301 vs 302 Redirects: When to Use Each (and Why It Matters)
- May 15, 2025
- Redirects & HTTP Status Codes
A redirect points one URL to another, but the type of redirect tells search engines how to treat the move. Getting 301 vs 302 wrong is one of the most common — and most damaging — technical SEO mistakes.

The difference
- 301 (Permanent): "This page has moved for good." Search engines transfer ranking signals to the new URL and update the index to it.
- 302 (Temporary): "This is a temporary detour." Search engines keep the original URL indexed and do not fully pass signals to the destination.
When to use each
- Use a 301 for permanent moves: changed URLs, site migrations, consolidating duplicates, http→https, www normalization, retiring a page in favor of another.

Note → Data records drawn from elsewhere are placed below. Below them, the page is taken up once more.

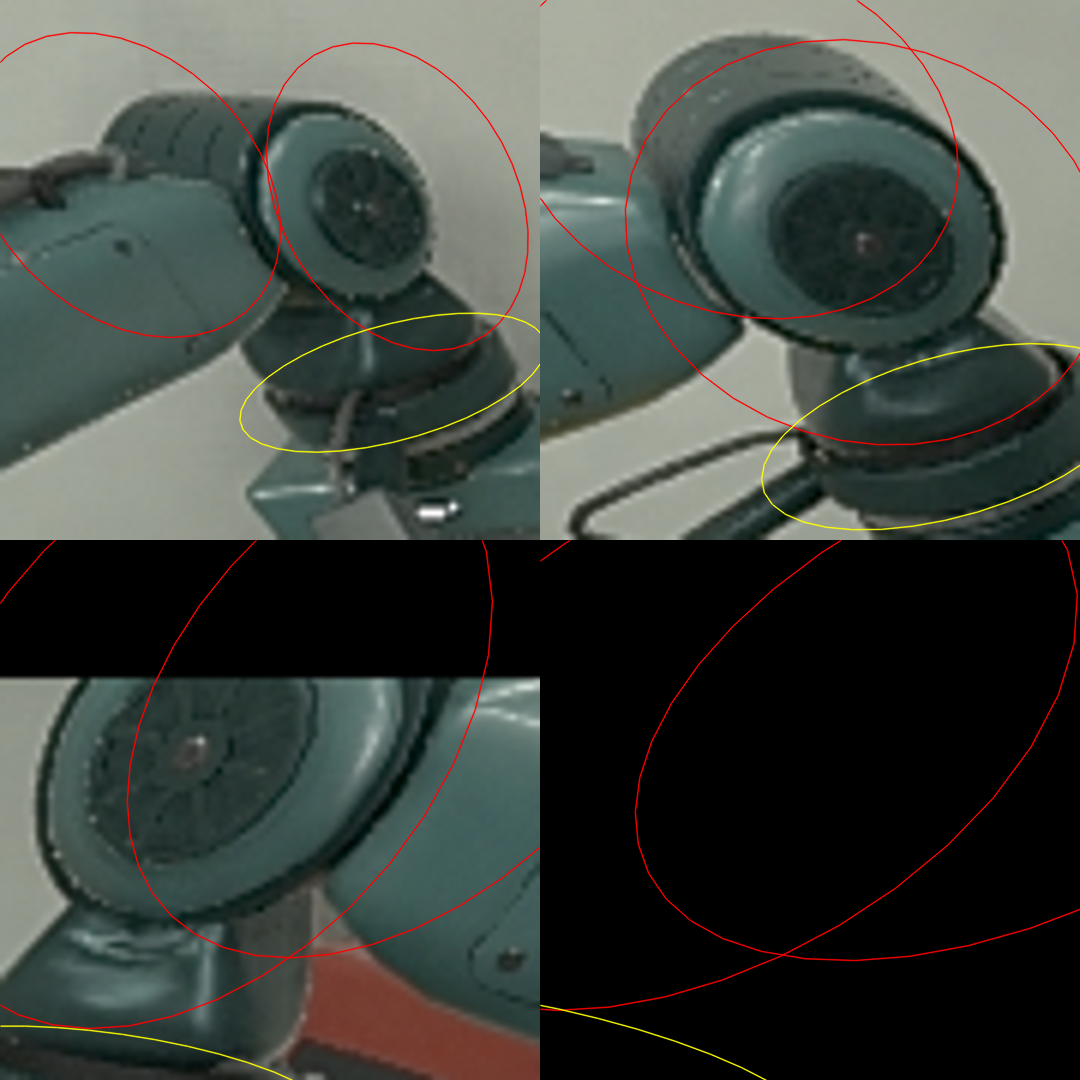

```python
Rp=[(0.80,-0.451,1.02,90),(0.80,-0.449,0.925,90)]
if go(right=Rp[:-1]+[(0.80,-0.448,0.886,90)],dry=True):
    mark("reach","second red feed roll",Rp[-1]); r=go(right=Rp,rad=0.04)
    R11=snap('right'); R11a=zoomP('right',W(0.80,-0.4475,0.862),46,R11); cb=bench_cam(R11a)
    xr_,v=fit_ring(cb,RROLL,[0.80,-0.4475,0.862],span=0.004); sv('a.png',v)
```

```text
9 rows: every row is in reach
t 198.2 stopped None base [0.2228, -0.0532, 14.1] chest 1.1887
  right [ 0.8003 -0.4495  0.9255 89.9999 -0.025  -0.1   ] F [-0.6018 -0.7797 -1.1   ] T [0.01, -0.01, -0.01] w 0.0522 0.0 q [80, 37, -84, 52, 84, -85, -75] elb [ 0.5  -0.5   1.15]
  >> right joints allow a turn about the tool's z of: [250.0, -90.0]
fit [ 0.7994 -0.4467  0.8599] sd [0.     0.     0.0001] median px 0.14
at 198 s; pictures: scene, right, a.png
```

- Use a 302 only for genuinely temporary situations: a page down for maintenance, A/B tests, short-term promotions, geo/device redirects you intend to keep changing.
The costly mistake
Using a 302 for a permanent move. The old URL stays indexed, signals do not consolidate, and the new page struggles to rank. If a move is permanent, it should be a 301 — full stop. Conversely, 301'ing something temporary bakes in a change you meant to reverse.
How to get it right
- Decide: is this move permanent? If yes, 301.
- Redirect to the most relevant equivalent page, not just the homepage.
- Avoid redirect chains — point straight to the final URL.
- Update internal links to the destination so you are not relying on the redirect.